Section 4.4.2.4.4. Capillary optics

Capillary neutron optics, in which hollow glass capillaries act as waveguides, are also based on the concept of total external reflection of neutrons from a smooth surface. The advantage of capillaries, compared with neutron guides, is that the channel sizes are of the order of a few tens of micrometres, so that the radius of curvature can be significantly decreased for a given characteristic wavelength [see equation (4.4.2.6)]. Thus, neutrons can be efficiently deflected through large angles, and the device can be more compact.

Two basic types of capillary optics exist, and the choice depends on the beam characteristics required. Polycapillary fibres are manufactured from hollow glass tubes several centimetres in diameter, which are heated, fused and drawn multiple times until bundles of thousands of micrometre-sized channels are formed having an open area of up to 70% of the cross section.

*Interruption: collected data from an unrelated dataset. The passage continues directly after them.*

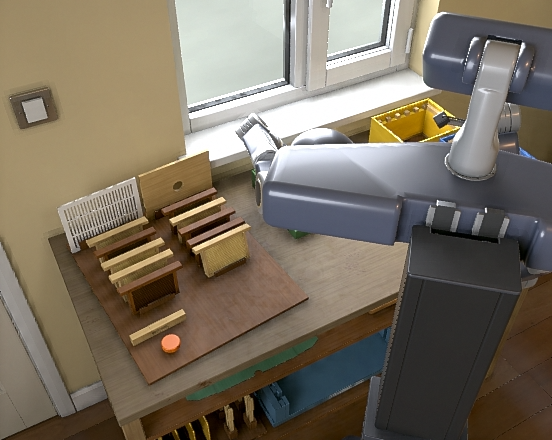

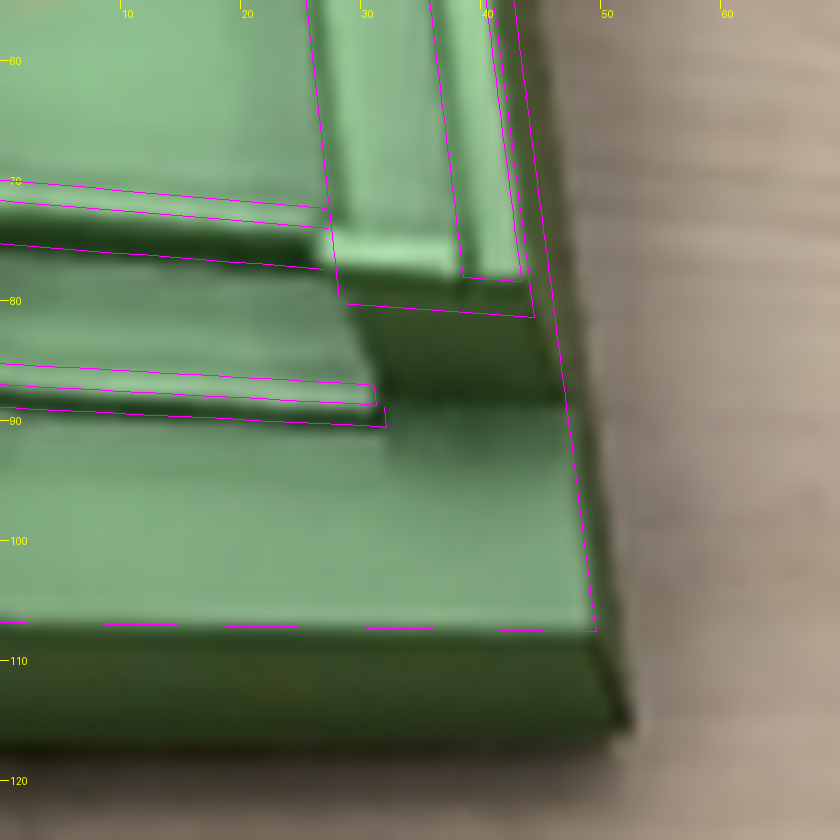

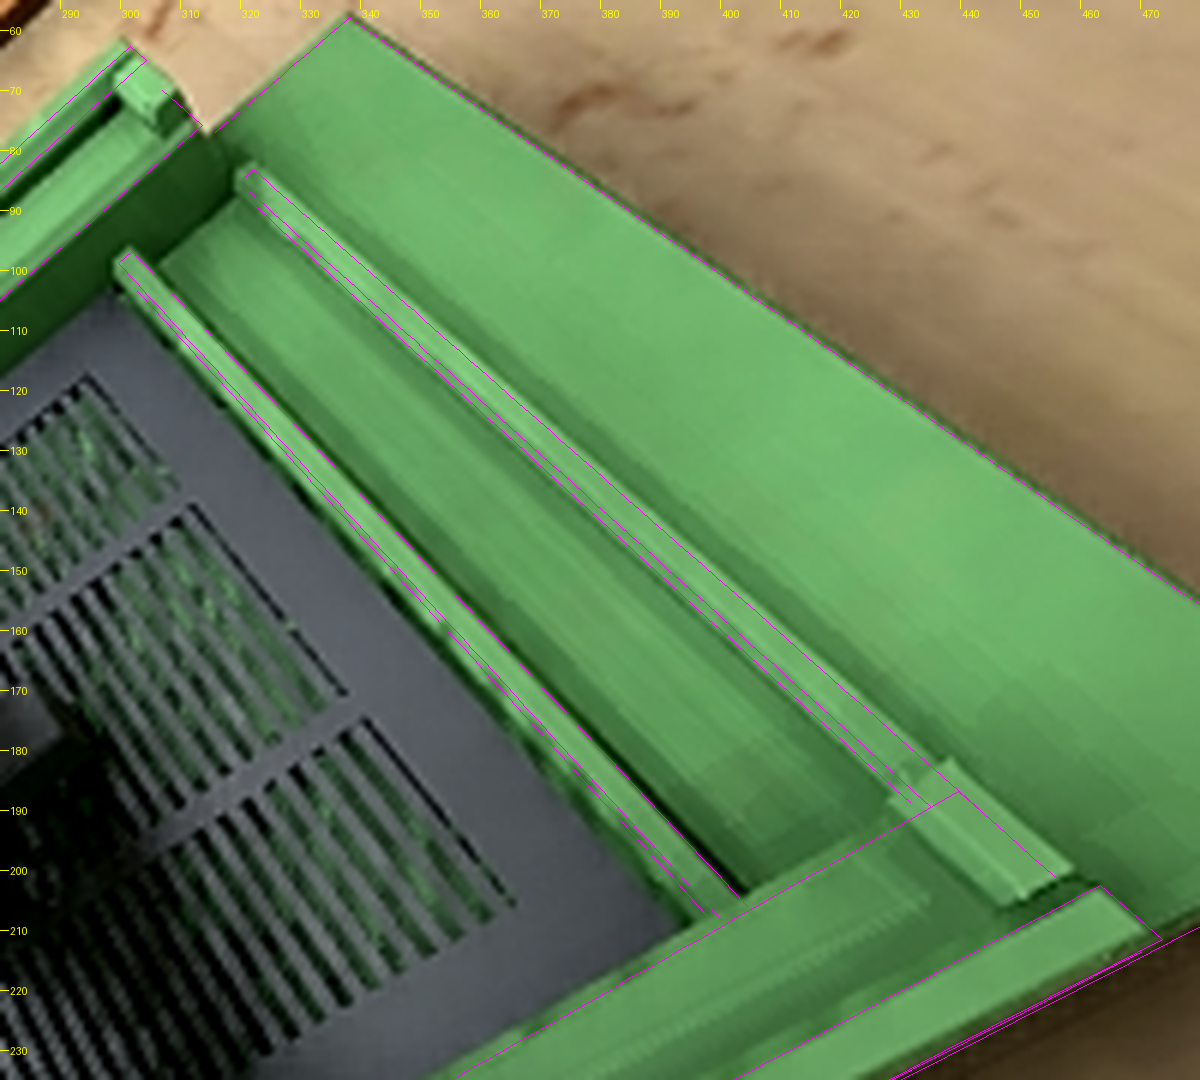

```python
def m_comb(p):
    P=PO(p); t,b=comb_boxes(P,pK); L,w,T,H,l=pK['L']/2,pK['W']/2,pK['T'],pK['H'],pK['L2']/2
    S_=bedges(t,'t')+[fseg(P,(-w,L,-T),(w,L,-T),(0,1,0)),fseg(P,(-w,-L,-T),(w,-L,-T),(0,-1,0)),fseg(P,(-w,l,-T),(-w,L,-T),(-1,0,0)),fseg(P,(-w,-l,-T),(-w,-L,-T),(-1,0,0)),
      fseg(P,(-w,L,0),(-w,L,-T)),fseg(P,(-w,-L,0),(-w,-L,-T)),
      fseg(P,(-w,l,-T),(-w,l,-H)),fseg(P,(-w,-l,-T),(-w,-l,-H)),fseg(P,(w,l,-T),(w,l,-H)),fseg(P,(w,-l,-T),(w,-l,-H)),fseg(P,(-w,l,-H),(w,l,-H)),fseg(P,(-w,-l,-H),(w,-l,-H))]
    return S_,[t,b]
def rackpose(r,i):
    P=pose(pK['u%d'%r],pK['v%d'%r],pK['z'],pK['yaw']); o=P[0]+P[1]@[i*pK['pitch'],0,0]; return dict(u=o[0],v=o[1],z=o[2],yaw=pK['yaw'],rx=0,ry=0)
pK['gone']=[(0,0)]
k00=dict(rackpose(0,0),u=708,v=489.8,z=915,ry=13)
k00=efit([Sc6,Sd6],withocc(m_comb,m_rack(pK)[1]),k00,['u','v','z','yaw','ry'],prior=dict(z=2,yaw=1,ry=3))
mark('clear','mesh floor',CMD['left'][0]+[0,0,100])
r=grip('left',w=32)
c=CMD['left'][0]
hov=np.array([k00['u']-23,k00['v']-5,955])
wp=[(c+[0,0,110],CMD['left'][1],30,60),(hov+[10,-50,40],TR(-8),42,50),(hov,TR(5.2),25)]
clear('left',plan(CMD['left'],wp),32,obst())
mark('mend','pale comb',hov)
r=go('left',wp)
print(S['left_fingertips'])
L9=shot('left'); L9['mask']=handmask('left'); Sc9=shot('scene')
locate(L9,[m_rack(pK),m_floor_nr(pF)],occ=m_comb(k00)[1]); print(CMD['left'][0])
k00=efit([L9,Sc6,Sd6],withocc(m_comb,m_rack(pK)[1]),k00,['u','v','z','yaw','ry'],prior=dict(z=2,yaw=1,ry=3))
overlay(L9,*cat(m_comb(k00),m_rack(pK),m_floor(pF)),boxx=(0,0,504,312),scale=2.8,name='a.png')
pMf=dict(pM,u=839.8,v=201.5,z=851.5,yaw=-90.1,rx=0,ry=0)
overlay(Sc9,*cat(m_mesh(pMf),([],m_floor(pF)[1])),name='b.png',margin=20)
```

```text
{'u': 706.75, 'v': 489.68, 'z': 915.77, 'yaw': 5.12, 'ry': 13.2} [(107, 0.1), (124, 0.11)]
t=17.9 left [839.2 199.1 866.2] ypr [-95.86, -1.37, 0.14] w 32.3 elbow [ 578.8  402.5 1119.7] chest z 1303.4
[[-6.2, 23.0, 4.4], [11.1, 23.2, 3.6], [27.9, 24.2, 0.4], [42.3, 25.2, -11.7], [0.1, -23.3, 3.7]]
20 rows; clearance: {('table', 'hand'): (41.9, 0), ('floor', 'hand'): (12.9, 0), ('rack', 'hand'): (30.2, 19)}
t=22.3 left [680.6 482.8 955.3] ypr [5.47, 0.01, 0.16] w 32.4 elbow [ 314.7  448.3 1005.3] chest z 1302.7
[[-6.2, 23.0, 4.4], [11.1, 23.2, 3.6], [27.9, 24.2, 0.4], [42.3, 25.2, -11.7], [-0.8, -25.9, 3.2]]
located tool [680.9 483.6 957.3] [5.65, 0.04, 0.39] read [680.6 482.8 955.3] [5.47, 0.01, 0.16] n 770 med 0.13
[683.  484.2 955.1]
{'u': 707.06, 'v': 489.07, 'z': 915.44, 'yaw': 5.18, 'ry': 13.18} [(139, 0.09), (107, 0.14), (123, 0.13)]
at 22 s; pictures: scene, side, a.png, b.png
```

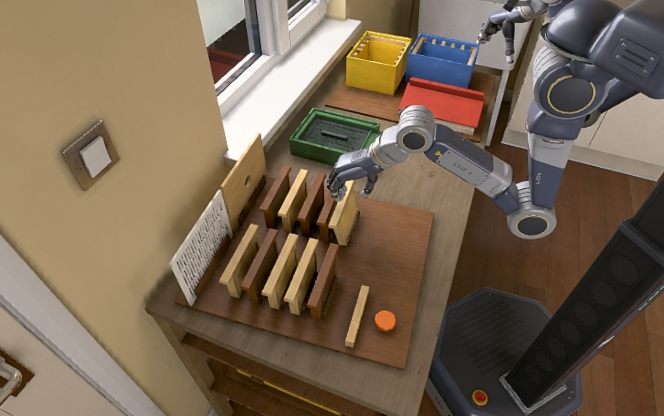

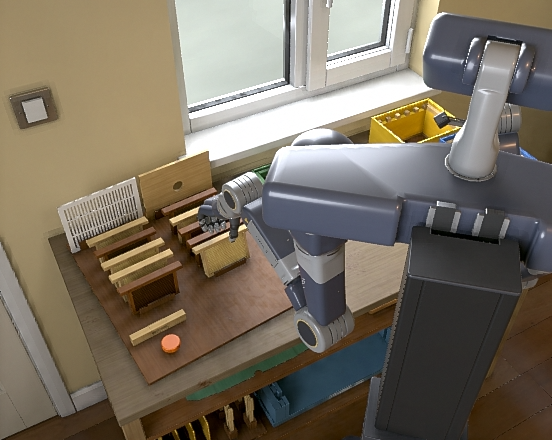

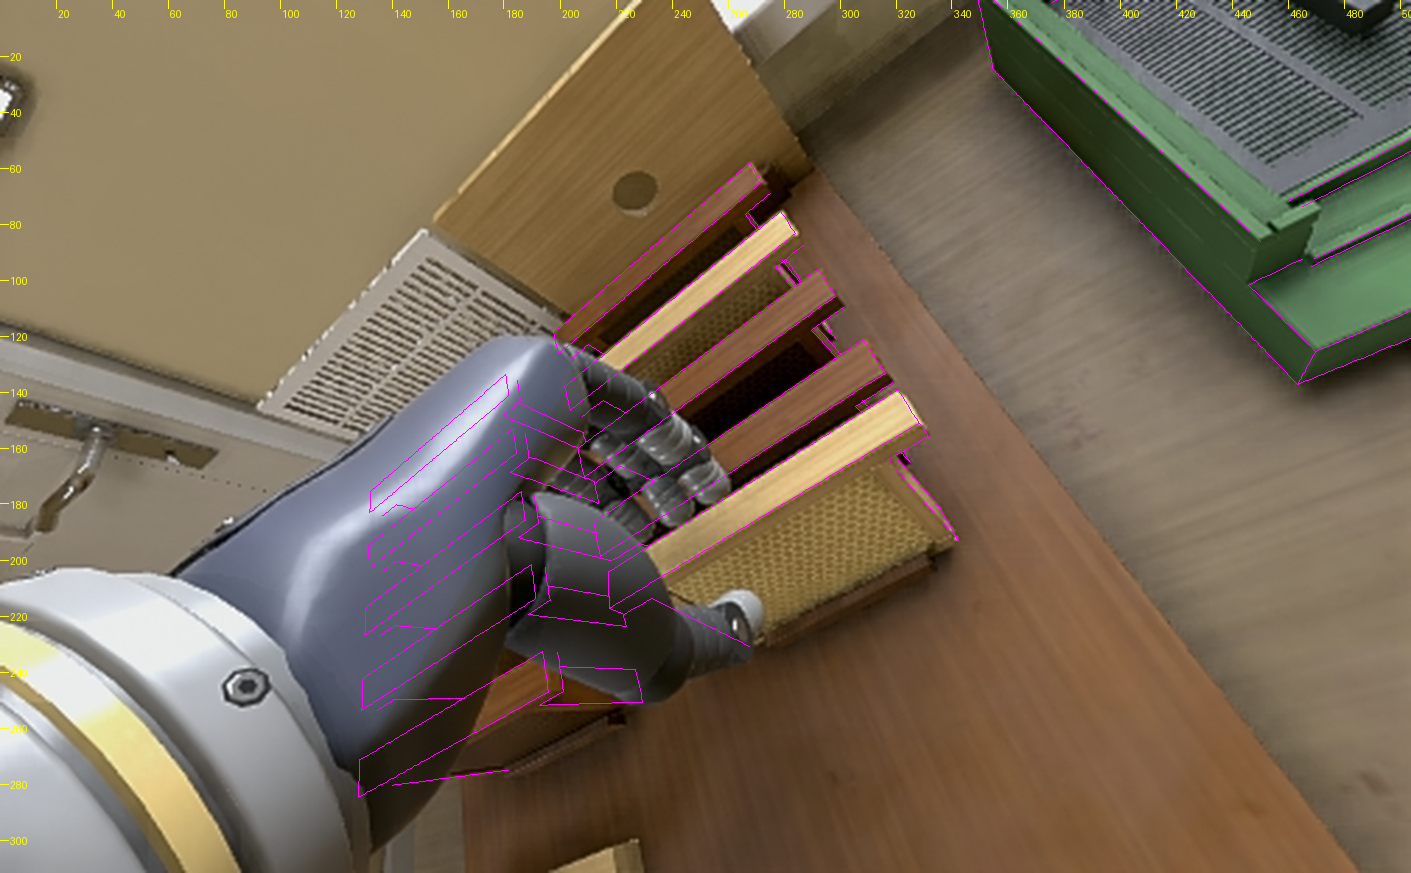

Fibre outer diameters range from 300 to 600 µm and contain hundreds or thousands of individual channels with inner diameters between 3 and 50 µm. The channel cross section is usually hexagonal, though square channels have been produced, and the inner channel wall surface roughness is typically less than 10 Å r.m.s., giving rise to very high reflectivities. The principal limitations on transmission efficiency are the open area, the acceptable divergence (note that the critical angle for glass is 1 mrad Å⁻¹) and reflection losses due to absorption and scattering. A typical optical device will comprise hundreds or thousands of fibres threaded through thin screens to produce the required shape.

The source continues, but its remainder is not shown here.